The Shire of Carnamah is a local government area located in the Mid West region of Western Australia, about 310 km north of Perth, the state capital, and about 181 km south of the city of Geraldton. The Shire covers an area of 2876 km2 and its seat of government is the town of Carnamah.

==History==
The Carnamah Road District was formed out of land previously managed by the Irwin and Mingenew Road Boards on 24 August 1923. On 1 July 1961, it became a Shire under the Local Government Act 1960. On 19 April 1962, it lost three-fifths of its area when the Shire of Coorow was created.

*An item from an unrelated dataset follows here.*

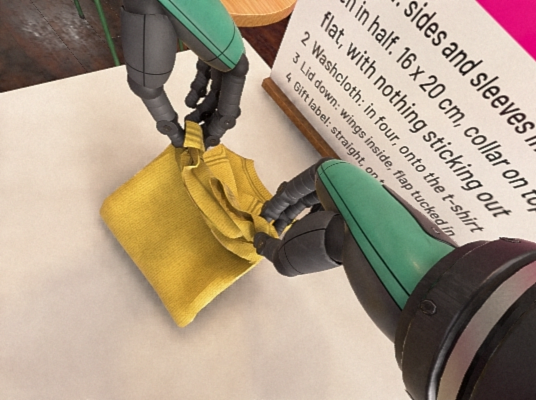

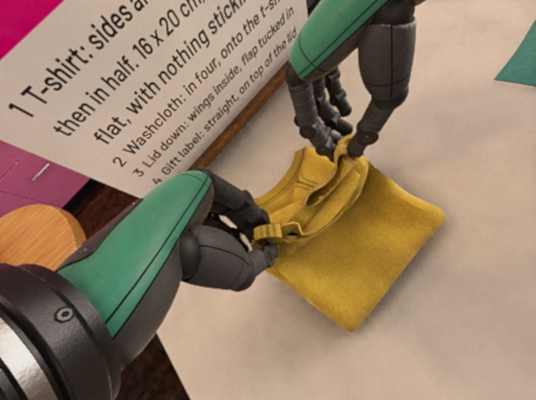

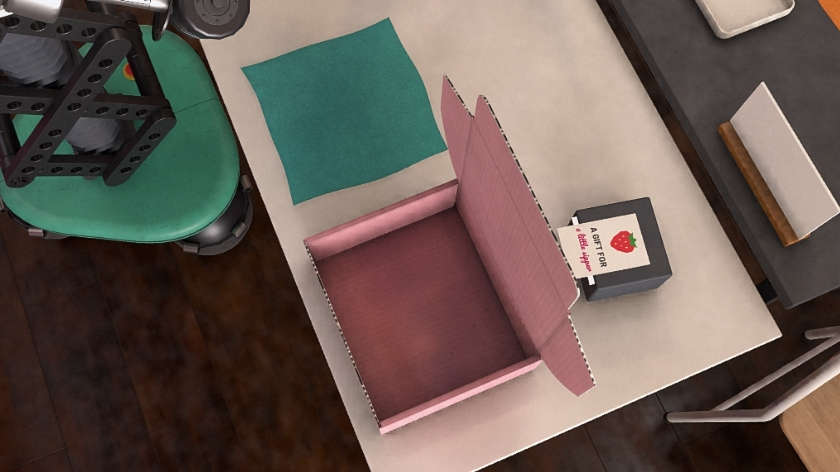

The Shire of Carnamah has seven elected Councillors. Councillors are elected by residents of the Shire and represent the whole Shire.

The President and Deputy President are elected by the Councillors after every election.

Elections are held in October every two years and half of the Council is due for re-election.

==Towns and localities==
The towns and localities of the Shire of Carnamah with population and size figures based on the most recent Australian census:

| Locality | Population | Area | Map |
|---|---|---|---|
| Carnamah | 407 (SAL 2021) | 1,464.2 km^{2} (565.3 sq mi) |  |
| Eneabba | 142 (SAL 2021) | 1,407.6 km^{2} (543.5 sq mi) |  |

==Heritage-listed places==

As of 2023, 70 places are heritage-listed in the Shire of Carnamah, of which one is on the State Register of Heritage Places, the Macpherson Homestead. The homestead, which was State Heritage-listed in April 1995, dates back to 1870.